Les associations chargées de tester les «Points Conseil Budget» viennent d’être pré-sélectionnées. Une expérimentation doit débuter début février dans quatre régions françaises.


Il s’agit d’une des pierres angulaires du plan de lutte contre la pauvreté, programme pluriannuel dont la nouvelle feuille de route a été présentée en mars 2015. Tout au long de l'année 2016 un réseau de «Points Conseils Budget» (PCB), points d’accueil visant à prévenir le surendettement ou à aider les ménages à en sortir, va être déployé en Ile-de-France et dans les nouvelles régions Nord-Pas-de-Calais Picardie, Alsace-Lorraine-Champagne Ardennes et Midi-Pyrénées Languedoc Roussillon.


Si l’expérimentation doit être officiellement lancée début février, dès jeudi dernier une liste d’associations chargées de la mettre en œuvre a été proposée aux trois ministères concernés (Economie, Lutte contre l’exclusion, ainsi qu’Economie sociale et solidaire), a fait savoir le Secrétariat d’Etat en charge des personnes handicapées et de la lutte contre l’exclusion. «Il reste encore un mois pour intégrer un grand acteur qui nous aurait éventuellement échappé», souligne-t-on au Secrétariat d’Etat qui veut le dispositif le plus ouvert possible.

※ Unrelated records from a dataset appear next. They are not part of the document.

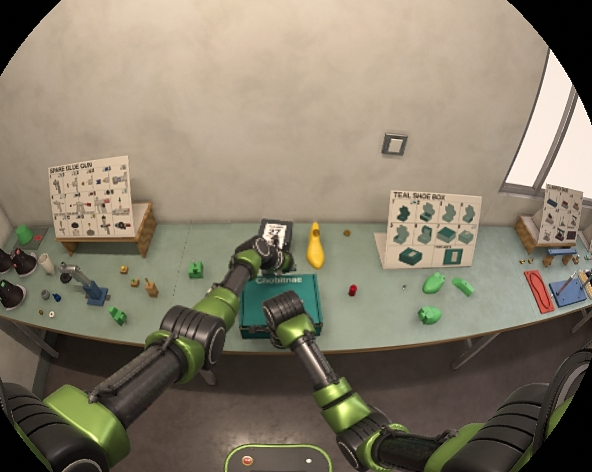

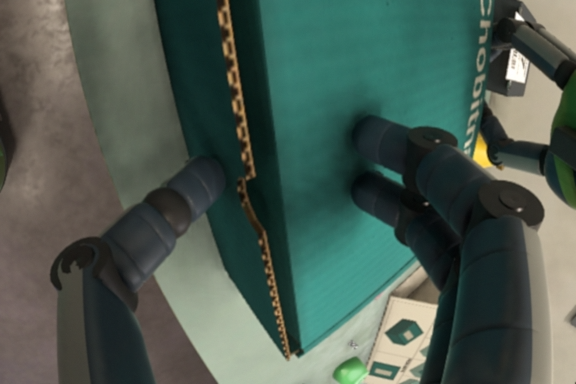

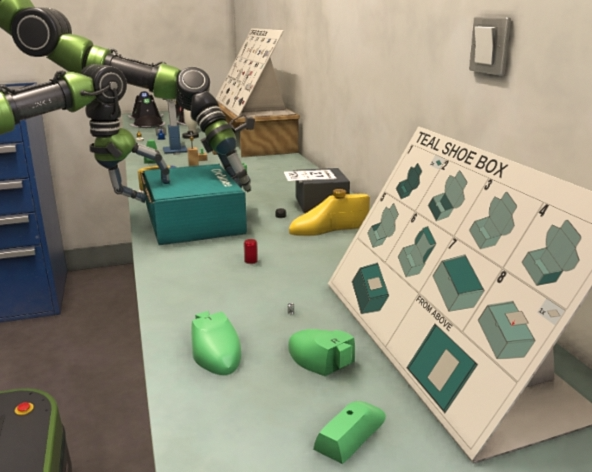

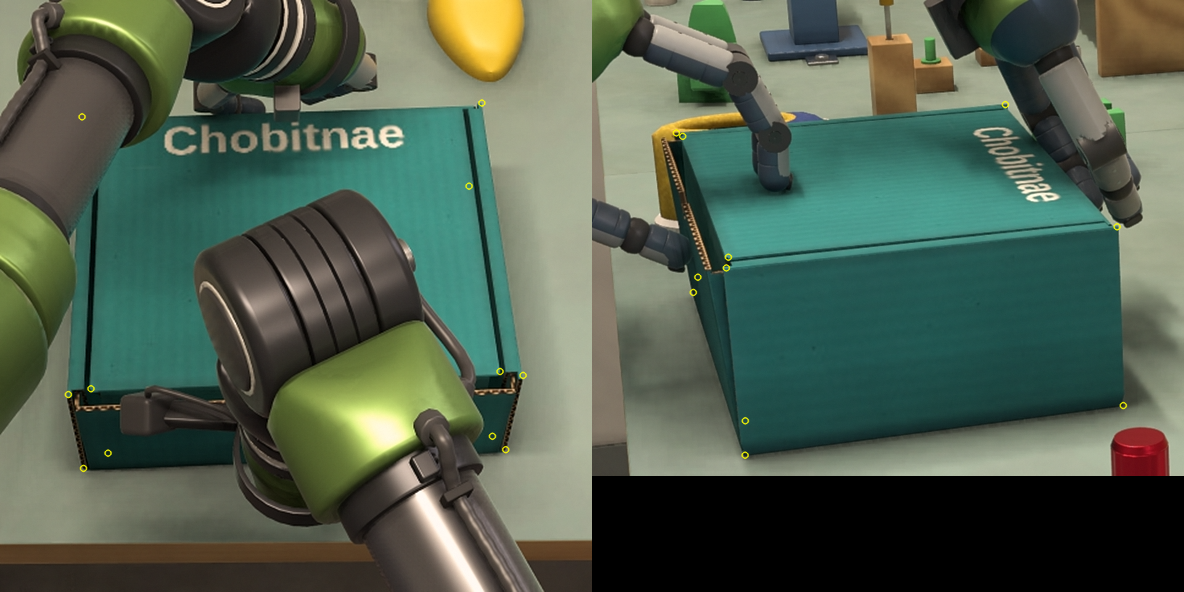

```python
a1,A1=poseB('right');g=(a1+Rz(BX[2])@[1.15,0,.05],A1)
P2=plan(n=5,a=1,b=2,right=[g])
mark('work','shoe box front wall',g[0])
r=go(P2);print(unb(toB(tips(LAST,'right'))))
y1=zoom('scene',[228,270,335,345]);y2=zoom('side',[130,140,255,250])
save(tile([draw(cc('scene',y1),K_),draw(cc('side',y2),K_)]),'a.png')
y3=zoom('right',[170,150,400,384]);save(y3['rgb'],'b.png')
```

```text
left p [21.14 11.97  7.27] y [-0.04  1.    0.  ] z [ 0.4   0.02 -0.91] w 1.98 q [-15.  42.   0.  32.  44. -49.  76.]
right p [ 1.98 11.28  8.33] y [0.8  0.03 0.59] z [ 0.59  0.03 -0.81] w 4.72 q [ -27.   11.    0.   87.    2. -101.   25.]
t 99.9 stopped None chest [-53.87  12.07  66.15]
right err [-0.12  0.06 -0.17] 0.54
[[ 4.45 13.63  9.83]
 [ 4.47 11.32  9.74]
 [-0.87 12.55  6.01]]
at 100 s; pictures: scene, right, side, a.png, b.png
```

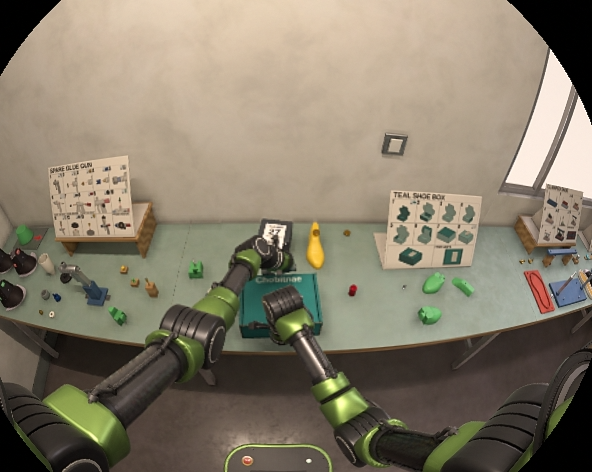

Un appel à candidature avait été lancé en octobre 2015 en vue de tester le mécanisme. Ces travaux avaient accéléré courant 2014, à la suite de la censure par le Conseil Constitutionnel du «fichier positif». Serpent de mer, ce projet de registre des crédits souscrits par les particuliers était considéré par ses partisans comme un outil efficace contre le surendettement, mais à l’efficacité difficile à démontrer pour ses opposants. En comparaison, le développement d’une politique publique en la matière, au travers des PCB, est bien plus consensuel.


Vers un label
Concrètement, le dispositif se découpe en deux niveaux : le premier (dit «PCB 1») regroupe les structures en contact direct avec les ménages fragiles venant solliciter un conseil ou dont la situation budgétaire se dégrade. On y retrouve par exemple des centres communaux d’action sociale (CCAS), des associations familiales (UDAF) ou encore la Fondation Agir contre l’Exclusion (FACE). Le second niveau («PCB2») s’adresse, lui, à des acteurs - comme la fondation Crésus ou le Crédit Municipal de Paris (tous deux également présents en PCB 1) - chargés d’analyser les dossiers les plus complexes et de contacter directement les créanciers (banquiers, opérateurs téléphoniques...).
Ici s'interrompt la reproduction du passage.